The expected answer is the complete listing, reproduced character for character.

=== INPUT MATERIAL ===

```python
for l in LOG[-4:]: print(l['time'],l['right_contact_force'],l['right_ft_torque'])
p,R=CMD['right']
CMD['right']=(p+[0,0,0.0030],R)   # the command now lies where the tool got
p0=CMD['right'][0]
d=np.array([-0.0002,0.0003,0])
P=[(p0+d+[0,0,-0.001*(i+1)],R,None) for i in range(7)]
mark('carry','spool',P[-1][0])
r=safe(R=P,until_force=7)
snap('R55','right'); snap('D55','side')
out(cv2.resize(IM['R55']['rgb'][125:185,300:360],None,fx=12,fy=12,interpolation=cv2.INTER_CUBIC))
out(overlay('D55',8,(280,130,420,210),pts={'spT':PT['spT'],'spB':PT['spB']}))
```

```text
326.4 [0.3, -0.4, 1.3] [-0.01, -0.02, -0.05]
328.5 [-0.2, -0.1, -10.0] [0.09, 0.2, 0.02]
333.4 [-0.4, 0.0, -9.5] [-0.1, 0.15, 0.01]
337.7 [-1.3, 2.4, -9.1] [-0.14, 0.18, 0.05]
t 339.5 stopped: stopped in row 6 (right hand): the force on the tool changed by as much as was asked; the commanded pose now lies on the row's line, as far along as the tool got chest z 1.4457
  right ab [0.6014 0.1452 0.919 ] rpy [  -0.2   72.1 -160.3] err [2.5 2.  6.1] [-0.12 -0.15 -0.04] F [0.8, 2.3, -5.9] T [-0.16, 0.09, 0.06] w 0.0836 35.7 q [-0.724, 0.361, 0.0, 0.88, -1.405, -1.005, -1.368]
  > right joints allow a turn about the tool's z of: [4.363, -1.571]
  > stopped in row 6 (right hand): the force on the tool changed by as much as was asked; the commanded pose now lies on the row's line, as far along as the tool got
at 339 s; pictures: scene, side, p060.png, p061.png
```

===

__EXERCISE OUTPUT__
```python
for l in LOG[-4:]: print(l['time'],l['right_contact_force'],l['right_ft_torque'])
p,R=CMD['right']
CMD['right']=(p+[0,0,0.0030],R)   # the command now lies where the tool got
p0=CMD['right'][0]
d=np.array([-0.0002,0.0003,0])
P=[(p0+d+[0,0,-0.001*(i+1)],R,None) for i in range(7)]
mark('carry','spool',P[-1][0])
r=safe(R=P,until_force=7)
snap('R55','right'); snap('D55','side')
out(cv2.resize(IM['R55']['rgb'][125:185,300:360],None,fx=12,fy=12,interpolation=cv2.INTER_CUBIC))
out(overlay('D55',8,(280,130,420,210),pts={'spT':PT['spT'],'spB':PT['spB']}))
```

```text
326.4 [0.3, -0.4, 1.3] [-0.01, -0.02, -0.05]
328.5 [-0.2, -0.1, -10.0] [0.09, 0.2, 0.02]
333.4 [-0.4, 0.0, -9.5] [-0.1, 0.15, 0.01]
337.7 [-1.3, 2.4, -9.1] [-0.14, 0.18, 0.05]
t 339.5 stopped: stopped in row 6 (right hand): the force on the tool changed by as much as was asked; the commanded pose now lies on the row's line, as far along as the tool got chest z 1.4457
  right ab [0.6014 0.1452 0.919 ] rpy [  -0.2   72.1 -160.3] err [2.5 2.  6.1] [-0.12 -0.15 -0.04] F [0.8, 2.3, -5.9] T [-0.16, 0.09, 0.06] w 0.0836 35.7 q [-0.724, 0.361, 0.0, 0.88, -1.405, -1.005, -1.368]
  > right joints allow a turn about the tool's z of: [4.363, -1.571]
  > stopped in row 6 (right hand): the force on the tool changed by as much as was asked; the commanded pose now lies on the row's line, as far along as the tool got
at 339 s; pictures: scene, side, p060.png, p061.png
```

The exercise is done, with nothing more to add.